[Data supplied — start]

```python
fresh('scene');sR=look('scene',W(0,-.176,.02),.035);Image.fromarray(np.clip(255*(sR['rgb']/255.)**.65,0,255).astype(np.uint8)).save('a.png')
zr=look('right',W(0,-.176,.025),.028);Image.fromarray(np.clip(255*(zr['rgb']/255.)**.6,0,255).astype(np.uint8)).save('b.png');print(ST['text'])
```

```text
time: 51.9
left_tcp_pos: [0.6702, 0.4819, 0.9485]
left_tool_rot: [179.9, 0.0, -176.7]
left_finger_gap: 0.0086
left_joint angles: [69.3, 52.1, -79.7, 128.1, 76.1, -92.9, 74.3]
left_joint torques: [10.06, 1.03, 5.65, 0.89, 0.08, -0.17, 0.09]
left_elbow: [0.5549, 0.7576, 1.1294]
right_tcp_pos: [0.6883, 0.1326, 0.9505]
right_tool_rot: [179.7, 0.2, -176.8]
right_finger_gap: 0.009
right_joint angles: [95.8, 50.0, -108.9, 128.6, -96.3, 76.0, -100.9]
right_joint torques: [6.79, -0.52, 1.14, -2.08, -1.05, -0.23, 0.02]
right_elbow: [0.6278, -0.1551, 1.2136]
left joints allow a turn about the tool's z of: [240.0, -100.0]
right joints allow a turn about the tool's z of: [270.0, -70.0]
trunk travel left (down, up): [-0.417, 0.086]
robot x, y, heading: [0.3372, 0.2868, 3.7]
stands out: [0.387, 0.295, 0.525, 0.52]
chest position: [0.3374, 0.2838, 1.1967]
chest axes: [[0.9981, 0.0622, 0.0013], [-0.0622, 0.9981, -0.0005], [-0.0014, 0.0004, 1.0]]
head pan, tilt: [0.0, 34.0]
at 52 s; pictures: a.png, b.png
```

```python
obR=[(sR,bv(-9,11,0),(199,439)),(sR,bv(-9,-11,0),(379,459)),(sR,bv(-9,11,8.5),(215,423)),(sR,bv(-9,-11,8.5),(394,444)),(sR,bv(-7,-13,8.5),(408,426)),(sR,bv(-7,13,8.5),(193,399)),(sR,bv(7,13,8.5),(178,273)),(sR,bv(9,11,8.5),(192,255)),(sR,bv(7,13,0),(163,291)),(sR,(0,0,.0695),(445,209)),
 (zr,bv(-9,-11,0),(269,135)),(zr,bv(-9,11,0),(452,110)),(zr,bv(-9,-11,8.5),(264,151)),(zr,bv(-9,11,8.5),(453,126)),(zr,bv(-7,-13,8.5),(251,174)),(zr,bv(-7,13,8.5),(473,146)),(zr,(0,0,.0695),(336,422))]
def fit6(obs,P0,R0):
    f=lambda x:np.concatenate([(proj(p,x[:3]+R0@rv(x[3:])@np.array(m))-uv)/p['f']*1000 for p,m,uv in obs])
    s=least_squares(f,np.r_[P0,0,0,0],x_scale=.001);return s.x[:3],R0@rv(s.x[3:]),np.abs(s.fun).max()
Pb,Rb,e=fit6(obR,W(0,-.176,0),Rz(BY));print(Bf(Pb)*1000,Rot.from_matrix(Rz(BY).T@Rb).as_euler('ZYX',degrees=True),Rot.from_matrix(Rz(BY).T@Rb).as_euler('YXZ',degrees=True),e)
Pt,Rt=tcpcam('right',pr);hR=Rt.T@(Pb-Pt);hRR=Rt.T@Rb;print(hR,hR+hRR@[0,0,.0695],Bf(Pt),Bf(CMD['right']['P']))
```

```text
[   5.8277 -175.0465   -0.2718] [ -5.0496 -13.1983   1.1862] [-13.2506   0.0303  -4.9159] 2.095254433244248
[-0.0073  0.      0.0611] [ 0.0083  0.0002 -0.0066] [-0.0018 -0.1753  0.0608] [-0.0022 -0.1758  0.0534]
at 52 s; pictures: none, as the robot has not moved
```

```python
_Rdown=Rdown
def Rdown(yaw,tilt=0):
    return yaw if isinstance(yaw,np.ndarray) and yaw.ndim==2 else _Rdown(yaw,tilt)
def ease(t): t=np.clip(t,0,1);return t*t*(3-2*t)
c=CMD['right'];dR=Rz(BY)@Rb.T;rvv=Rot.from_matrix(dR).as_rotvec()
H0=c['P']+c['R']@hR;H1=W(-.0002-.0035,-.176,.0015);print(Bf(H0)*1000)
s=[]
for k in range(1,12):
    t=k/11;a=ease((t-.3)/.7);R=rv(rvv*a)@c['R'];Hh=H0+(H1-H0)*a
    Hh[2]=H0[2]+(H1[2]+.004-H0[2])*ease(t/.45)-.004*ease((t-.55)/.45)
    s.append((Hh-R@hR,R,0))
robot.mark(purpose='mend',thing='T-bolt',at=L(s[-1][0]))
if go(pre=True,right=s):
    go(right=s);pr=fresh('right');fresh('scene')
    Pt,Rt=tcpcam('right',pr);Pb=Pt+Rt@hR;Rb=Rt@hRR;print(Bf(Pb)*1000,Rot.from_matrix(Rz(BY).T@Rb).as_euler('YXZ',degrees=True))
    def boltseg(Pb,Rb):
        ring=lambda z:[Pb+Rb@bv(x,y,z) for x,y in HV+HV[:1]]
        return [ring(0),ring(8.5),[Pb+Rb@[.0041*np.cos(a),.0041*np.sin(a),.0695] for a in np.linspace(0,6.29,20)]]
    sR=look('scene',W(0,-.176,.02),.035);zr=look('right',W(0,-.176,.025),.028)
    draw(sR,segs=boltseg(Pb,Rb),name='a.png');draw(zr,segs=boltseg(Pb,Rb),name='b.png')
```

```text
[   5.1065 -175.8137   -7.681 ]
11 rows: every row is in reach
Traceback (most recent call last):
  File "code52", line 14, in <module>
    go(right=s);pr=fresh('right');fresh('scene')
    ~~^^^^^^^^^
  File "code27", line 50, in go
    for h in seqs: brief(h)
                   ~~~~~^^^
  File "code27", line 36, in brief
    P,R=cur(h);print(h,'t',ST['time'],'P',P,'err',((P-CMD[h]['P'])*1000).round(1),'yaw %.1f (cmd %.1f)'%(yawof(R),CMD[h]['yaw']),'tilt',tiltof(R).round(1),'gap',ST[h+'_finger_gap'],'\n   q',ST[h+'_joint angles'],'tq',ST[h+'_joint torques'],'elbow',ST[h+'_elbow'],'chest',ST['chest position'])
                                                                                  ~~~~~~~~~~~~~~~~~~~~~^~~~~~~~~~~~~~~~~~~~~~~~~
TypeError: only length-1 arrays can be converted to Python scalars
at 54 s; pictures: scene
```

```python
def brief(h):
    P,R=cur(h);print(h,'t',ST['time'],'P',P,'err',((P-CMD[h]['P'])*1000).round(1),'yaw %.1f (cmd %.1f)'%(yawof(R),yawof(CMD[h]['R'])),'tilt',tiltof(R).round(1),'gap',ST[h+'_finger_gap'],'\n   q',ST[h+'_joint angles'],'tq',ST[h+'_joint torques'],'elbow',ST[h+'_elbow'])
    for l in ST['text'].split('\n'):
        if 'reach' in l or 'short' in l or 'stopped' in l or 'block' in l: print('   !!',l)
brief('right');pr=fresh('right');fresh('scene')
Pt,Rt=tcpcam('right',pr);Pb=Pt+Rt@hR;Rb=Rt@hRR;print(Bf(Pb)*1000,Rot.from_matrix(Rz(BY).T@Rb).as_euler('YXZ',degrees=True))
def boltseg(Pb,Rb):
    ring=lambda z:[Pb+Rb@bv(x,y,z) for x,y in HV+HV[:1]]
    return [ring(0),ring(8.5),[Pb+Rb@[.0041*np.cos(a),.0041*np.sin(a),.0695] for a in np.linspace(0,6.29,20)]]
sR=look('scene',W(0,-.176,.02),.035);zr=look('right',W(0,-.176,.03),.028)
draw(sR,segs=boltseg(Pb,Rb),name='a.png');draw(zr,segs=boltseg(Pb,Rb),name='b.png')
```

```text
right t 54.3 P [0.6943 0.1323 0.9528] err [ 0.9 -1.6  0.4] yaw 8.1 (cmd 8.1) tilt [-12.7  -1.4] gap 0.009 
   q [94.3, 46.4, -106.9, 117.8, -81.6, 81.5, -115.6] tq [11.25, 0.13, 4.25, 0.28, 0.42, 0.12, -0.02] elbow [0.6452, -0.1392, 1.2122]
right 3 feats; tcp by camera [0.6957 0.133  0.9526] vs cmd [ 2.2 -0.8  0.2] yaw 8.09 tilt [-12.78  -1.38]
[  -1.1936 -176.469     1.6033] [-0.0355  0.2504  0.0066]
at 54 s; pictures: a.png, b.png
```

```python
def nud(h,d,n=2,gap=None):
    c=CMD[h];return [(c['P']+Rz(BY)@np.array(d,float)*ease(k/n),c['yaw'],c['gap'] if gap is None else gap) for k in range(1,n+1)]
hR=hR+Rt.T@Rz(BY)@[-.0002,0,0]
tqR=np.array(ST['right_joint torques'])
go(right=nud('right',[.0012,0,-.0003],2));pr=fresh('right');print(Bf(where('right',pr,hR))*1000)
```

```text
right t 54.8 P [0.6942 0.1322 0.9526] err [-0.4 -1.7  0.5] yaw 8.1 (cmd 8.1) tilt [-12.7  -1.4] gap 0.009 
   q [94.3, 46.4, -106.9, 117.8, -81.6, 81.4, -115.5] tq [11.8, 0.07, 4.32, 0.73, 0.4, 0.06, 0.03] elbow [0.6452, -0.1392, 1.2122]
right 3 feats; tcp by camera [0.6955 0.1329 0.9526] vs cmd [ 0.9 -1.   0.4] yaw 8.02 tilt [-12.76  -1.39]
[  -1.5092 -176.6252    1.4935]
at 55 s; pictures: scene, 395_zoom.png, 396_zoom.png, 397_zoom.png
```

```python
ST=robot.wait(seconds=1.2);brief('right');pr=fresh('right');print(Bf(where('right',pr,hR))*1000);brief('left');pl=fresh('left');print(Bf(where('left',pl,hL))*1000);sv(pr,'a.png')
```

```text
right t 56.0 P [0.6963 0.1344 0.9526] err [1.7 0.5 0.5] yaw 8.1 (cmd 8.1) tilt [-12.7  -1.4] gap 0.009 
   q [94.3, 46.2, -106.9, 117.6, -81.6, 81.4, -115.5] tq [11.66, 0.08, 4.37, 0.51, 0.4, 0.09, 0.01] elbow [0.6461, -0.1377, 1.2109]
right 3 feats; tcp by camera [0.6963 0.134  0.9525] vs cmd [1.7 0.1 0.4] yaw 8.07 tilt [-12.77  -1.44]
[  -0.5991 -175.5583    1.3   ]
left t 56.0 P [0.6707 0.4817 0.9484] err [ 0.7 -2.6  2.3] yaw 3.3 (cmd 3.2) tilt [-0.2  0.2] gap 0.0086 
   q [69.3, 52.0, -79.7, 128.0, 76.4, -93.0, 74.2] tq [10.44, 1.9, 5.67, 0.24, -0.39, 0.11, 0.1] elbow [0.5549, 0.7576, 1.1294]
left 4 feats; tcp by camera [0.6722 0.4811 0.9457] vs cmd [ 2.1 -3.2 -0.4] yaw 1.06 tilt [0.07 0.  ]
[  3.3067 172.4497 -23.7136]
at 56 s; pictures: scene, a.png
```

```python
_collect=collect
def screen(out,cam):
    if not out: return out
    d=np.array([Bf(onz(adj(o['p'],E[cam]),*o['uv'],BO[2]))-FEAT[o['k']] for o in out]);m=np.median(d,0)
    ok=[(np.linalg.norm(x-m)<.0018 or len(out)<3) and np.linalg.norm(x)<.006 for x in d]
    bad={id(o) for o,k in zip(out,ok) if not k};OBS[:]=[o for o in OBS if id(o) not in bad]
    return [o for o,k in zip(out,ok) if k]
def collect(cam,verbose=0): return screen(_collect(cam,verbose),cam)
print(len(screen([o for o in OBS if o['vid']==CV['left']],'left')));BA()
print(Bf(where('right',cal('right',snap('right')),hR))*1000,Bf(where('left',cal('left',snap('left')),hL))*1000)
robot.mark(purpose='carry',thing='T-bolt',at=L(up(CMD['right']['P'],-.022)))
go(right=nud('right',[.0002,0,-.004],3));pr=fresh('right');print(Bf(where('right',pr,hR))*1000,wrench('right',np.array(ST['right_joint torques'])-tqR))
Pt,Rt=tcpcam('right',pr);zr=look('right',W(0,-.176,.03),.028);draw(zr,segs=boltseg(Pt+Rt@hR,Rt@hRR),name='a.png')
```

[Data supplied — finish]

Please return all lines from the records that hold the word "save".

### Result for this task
fresh('scene');sR=look('scene',W(0,-.176,.02),.035);Image.fromarray(np.clip(255*(sR['rgb']/255.)**.65,0,255).astype(np.uint8)).save('a.png')
zr=look('right',W(0,-.176,.025),.028);Image.fromarray(np.clip(255*(zr['rgb']/255.)**.6,0,255).astype(np.uint8)).save('b.png');print(ST['text'])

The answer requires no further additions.